Reform proposals digital single market. In a series of announcements, the EU Commission has launched several reform proposals around its idea of a digital single market. Important changes are proposed in particular for copyright and telecoms regulation.
Reform proposals digital single market. New copyright reform proposals
The European Commission has launched its most wide-ranging, and controversial, package of reforms to the EU copyright regime since it started its Digital Single Market project in late 2015. While the latest proposals had been leaked over the past few weeks, there are number of significant changes made to them in the official version of the reforms published today, 14 September 2016.
Anyone looking for an overarching attempt to recast copyright law or alter the overall balance between rights holders and platforms will be disappointed. Instead, we see issue-specific reforms touching on a number of areas of copyright. What we can expect to see in the next couple of years is a European copyright regime which, from the surface, looks similar to what we currently have but has been amended in significant ways in numerous pockets, of which amongst the most controversial and high-profile will be (i) a new right for press publishers to prevent online uses of their publications; (ii) imposing extra obligations on platforms who seek to rely on the EU’s safe harbour protection; (iii) country of origin rights clearance for broadcasters’ online simulcasting and catch-up; and (iv) measures to improve the position of authors under contracts for the commercialisation of their works.
There are also new proposals about non-commercial text data mining, and those concerning content portability and geo-blocking from earlier this year. The copyright reform project is finally taking shape.
Reform proposals digital single market. New right for press publishers
Member states will be required to provide “publishers of press publications” with the reproduction and making available to the public rights already provided to authors, performers, film and record producers and broadcasters “for the online use of their press publications”.
It is intended to provide press publishers with an additional legal right on which they can rely to secure payment of licence fees from search engines and other intermediaries and aggregators who reproduce or make available their content.
The right would last for 20 years from publication. It exists alongside the rights authors and other rightholders already have in the content of the publications. The exceptions in the Copyright Directive apply equally to this right.
A “press publication” is defined to be a “fixation of a collection” of journalistic works. The use of the words “fixation” and “collection” are particularly uncertain.
It is very unclear from this definition exactly what the subject matter of this right is intended to be, unlike with the other neighbouring rights, which relate to e.g. specific and separate sound recordings or data files.
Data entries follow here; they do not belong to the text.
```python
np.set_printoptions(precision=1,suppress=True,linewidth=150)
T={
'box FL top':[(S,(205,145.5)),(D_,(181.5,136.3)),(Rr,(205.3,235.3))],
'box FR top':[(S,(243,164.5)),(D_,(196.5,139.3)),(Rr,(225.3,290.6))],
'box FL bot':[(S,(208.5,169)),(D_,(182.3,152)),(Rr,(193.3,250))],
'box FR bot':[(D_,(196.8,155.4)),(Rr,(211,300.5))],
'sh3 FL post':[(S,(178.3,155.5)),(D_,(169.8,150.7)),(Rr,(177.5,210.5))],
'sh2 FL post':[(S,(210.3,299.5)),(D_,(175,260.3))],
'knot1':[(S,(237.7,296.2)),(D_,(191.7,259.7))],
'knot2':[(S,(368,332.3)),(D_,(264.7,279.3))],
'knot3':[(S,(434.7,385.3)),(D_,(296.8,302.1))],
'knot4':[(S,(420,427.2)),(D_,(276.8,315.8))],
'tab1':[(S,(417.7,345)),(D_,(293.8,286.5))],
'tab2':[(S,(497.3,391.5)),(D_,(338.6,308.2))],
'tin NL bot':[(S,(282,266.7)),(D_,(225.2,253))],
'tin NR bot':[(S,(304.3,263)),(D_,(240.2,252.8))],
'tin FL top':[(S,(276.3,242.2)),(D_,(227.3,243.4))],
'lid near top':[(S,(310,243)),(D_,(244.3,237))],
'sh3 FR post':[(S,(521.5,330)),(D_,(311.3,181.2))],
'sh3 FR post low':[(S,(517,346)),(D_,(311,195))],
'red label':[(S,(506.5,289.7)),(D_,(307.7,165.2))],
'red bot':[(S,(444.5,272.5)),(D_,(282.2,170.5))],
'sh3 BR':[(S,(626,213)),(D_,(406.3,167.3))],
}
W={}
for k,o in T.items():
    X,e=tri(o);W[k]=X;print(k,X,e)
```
Reform proposals digital single market. While it makes sense to talk of a “fixation” of a collection of works in a print publication, that concept seems alien to an online publication which is likely to be constantly changing and isn’t fixed in any meaningful sense other than as a snapshot each time a website is viewed.
And it is unclear what the significance of there being a “collection” of works will be when it comes to determine infringement: if an aggregator takes only one work (e.g. one article) or only part of a work (e.g. an extract or the headline), does that act engage the right?
As the possible infringers of this right are not limited to search engine-type services, it is possible that any unlicensed third party online user of a news publication (e.g. of one article) could infringe the right, leading to possible claims from both the owner of the rights in the underlying content (e.g. the author) and the news publisher.
Reform proposals digital single market . What impact it will have in practice will depend on how the negotiations between publishers and online users go; the Commission believes introducing a Europe-wide right will strengthen publishers’ bargaining powers.
But the Commission hasn’t given a view on whether it believes there will be more money available for this licensing or whether it will result in the same money being spread around more rights holders.
Publishers and/or intermediaries may react to the grant of the new right by reducing the amount of accessible content and/or increasing the price of that content. For example, in Germany, the introduction of an equivalent law led some aggregators to stop listing German publications, changing how internet users accessed that content and depriving the publishers of traffic. The result was that many publishers agreed to be listed again but without charge. In Spain, introduction of a similar law led to the closure of services and the relocation of businesses to countries and markets outside the EU.
Changes compared to the leaked version: the beneficiaries of the right are no longer described as “news” publishers; instead they are “press” publishers. This is to reflect the scope of the beneficiaries of the right, which has been expanded to include publishers who “inform or entertain” on topics of “general or special interest”.
The right applies to “digital” use, rather than “online” use. This suggests that it will be possible to infringe the right when using press publications in an offline, but still electronic, environment as well online. The Commission has mentioned the impact of GS Media (see our update here) and Svensson by saying that the “protection does not extend to acts of hyperlinking which do not constitute communication to the public.”